Head of R.I. human services moved to focus on Medicaid

3:02 PM Wed, Oct 15, 2008 | | Write the first comment
By Katherine Gregg    Email this author |   Email this entry

Gary Alexander, the director of the state's Department of Human Services, is no longer is charge of the day-to-day operations of the agency, according to a memo obtained by The Providence Journal that says he has been reassigned so that he can "focus all of his efforts'' on "reforming the Medicaid Program and achieving Medicaid budget savings.''

While Alexander will be allowed to keep his title -- and cabinet-level salary -- William Camara, the former administrator of the Rhode Island Veterans Home in Bristol, has been temporarily assigned a new job as "acting deputy director'' of the Department of Human Services "to take on the leadership and day to day operations of all other Department of Human Services divisions and programs.''

"Bill will report directly to me so that Gary can dedicate all of his attention to Medicaid,'' wrote Adelita Orefice, the deputy secretary in charge of the state's Office of Health & Human Services, in the e-mail that went out last week. For reasons that are not yet clear, the move went unannounced by the governor's office.

Driving the move is the state's slow-moving effort to win a "global'' Medicaid waiver aimed at saving up to $67 million in the current budget year. The waiver request has now been submitted to the federal government. But as the Fitch Rating Service noted earlier this week when it downgraded the credit rating on $1 billion in Rhode Island debt, the state's chances of achieving those savings get slimmer with each passing month.

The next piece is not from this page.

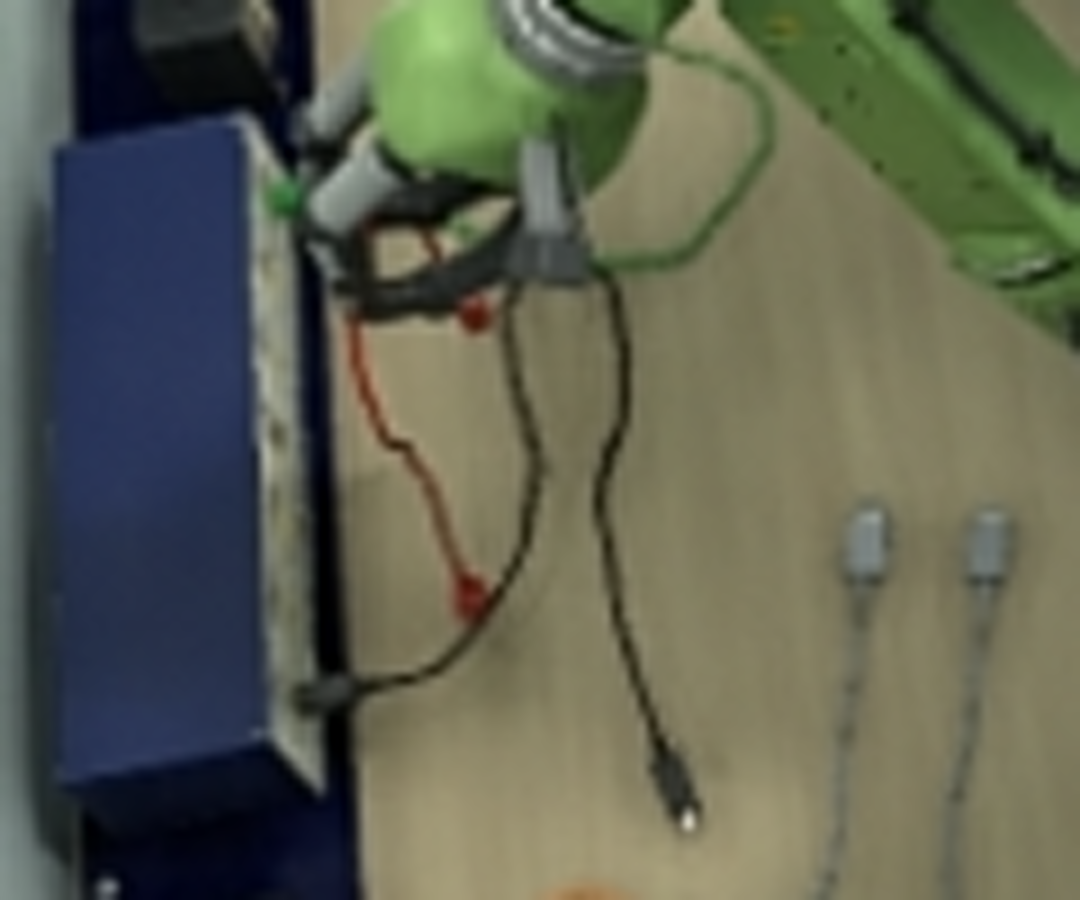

Coincidentally, a legislative commission is holding a hearing tonight on a report critical of past operations of the Veterans Home.

Orefice said Camara was not in charge during the period in question, the management team that was is largely gone, and the current administrator was moved over from a top position in another state agency -- the Department of Mental Health, Retardation and Hospitals -- to fill Camara's slot.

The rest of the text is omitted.